Earl - you need to do better research - a bit like your claim a few months ago that cycling had increased by 40% much of what you post is unsubstantiated, baseless and parroted from the pro-LTN narrative. You are trying to throw doubt on the sources of the details I posted but they come from Southwark themselves (well the company that they employ to monitor called Systra).

 

You will find the document on the SOuthwark website here (page 11): https://moderngov.southwark.gov.uk/documents/s101515/Appendix C 6 - Dulwich Streetspace FAQs.pdf

 

The 20% rise in car use on the A205 post LTN implementation is interesting isn't it - being based on GPS data is interesting as well as it can't be fudged or manipulated like some other monitoring collection. Interesting too is that the council didn't put any actions in place to further investigate that 20% rise (although interesting that the council narrative did start to change about how A roads are designed for higher volumes of traffic as if boundary roads need to be considered the sacrificial lambs for LTNs) - there are huge swathes of Dulwich LTN boundary roads that have never properly been monitored (A205, Underhill Road etc) - can you hazard a guess as to why that might be?

 

Also your claim that the LTN data for Dulwich "consistently shows a drop in car use" is also unsubstantiated, baseless and wrong. Anyone who looks at the Streetspace dashboard can see for themselves the patterns and trends - and this completely negates the council's promise of reducing traffic for all - interesting again that, since the trend for traffic on the dashboard started to worsen, the council has stop providing updates and has removed most of the monitoring strips - again, no explanation from the council as to why:

 

https://www.southwark.gov.uk/transport-and-roads/improving-our-streets/live-projects/streetspace/traffic-data-analysis

 

All of the above is why One Dulwich want to council to share more data and do more rigorous analysis because the picture is far from complete and basing conclusions on conjecture, hearsay or what you hope is happening is not a true reflection of what is actually happening. As I said before politicians like nothing more than to reset and recalibrate when they can blame someone else for previous failings and it may well be that Cllr Rose's departure is the catalyst for a long overdue reset on how the council manage this - bottom line is the current LTNs will not be removed but we can all hope those who are living with the LTN displacement get fairer treatment from the council moving forward.

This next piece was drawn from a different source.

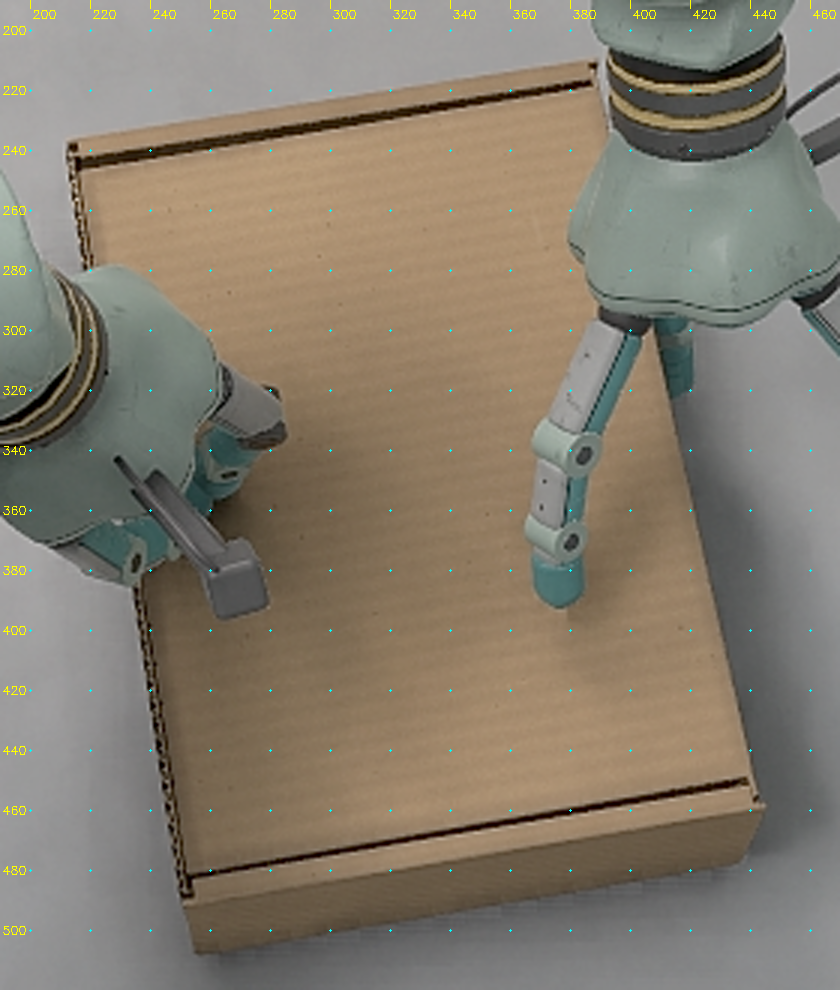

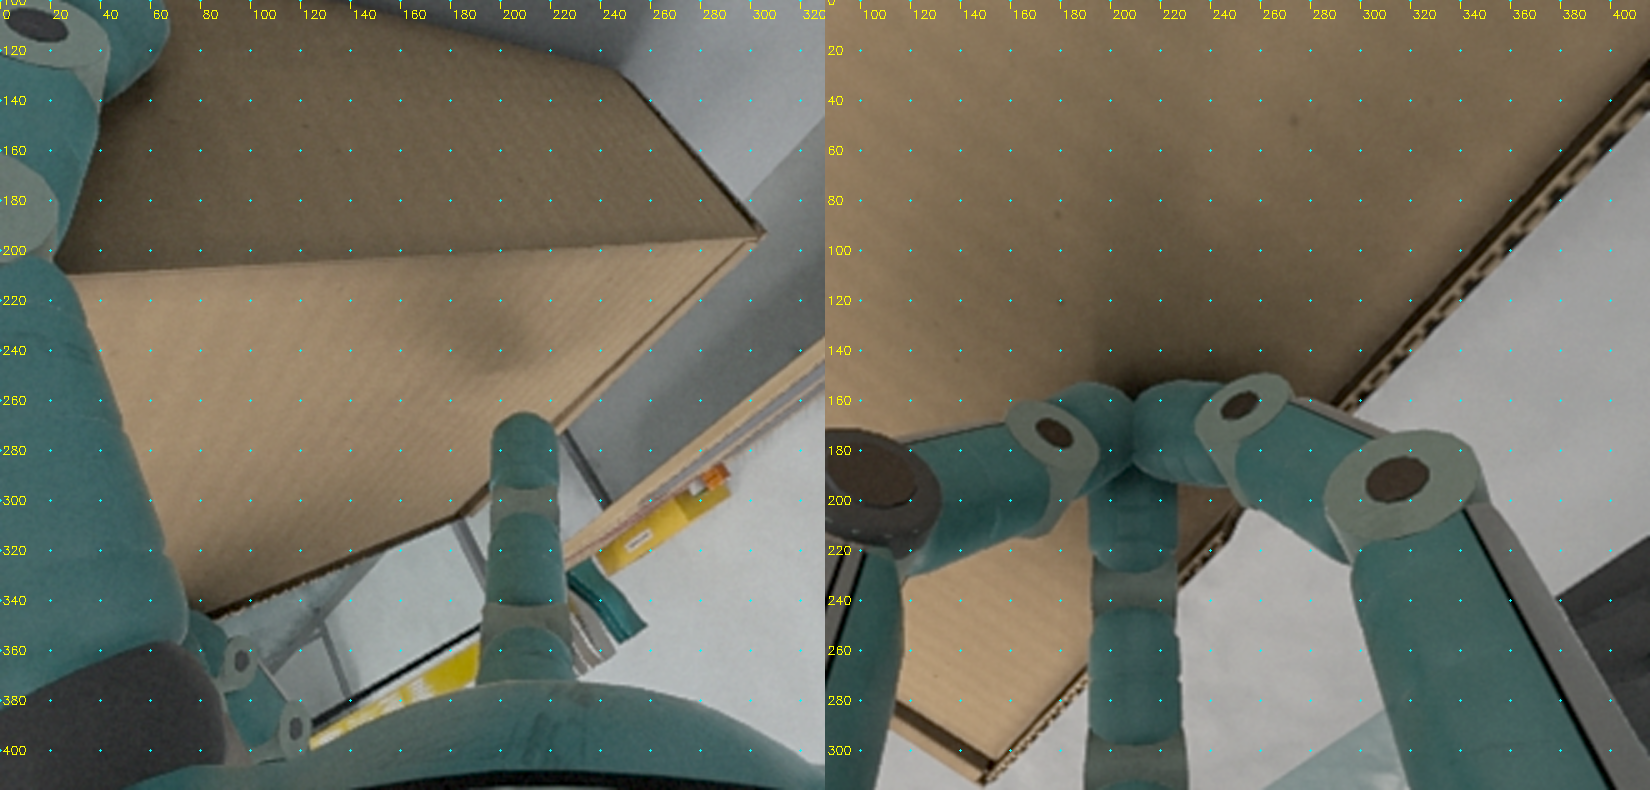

Do you really buy the idea that groups like One Dulwich have any interest in reducing car use? In areas where they've successfully campaigned to have LTNs removed, they have quickly disbanded. Removing restrictions on car use is really all they care about. And it is very clear that removing restrictions on car use, increases car use. 

@rockets - I note that you omitted the conclusion on the South Circular: "It is therefore hard to draw a firm conclusion about how traffic volumes on the South Circular have changed since the implementation of the Streetspace measures."

...also, what are you looking at on the data dashboard? It shows consistent drops in vehicle counts across the area.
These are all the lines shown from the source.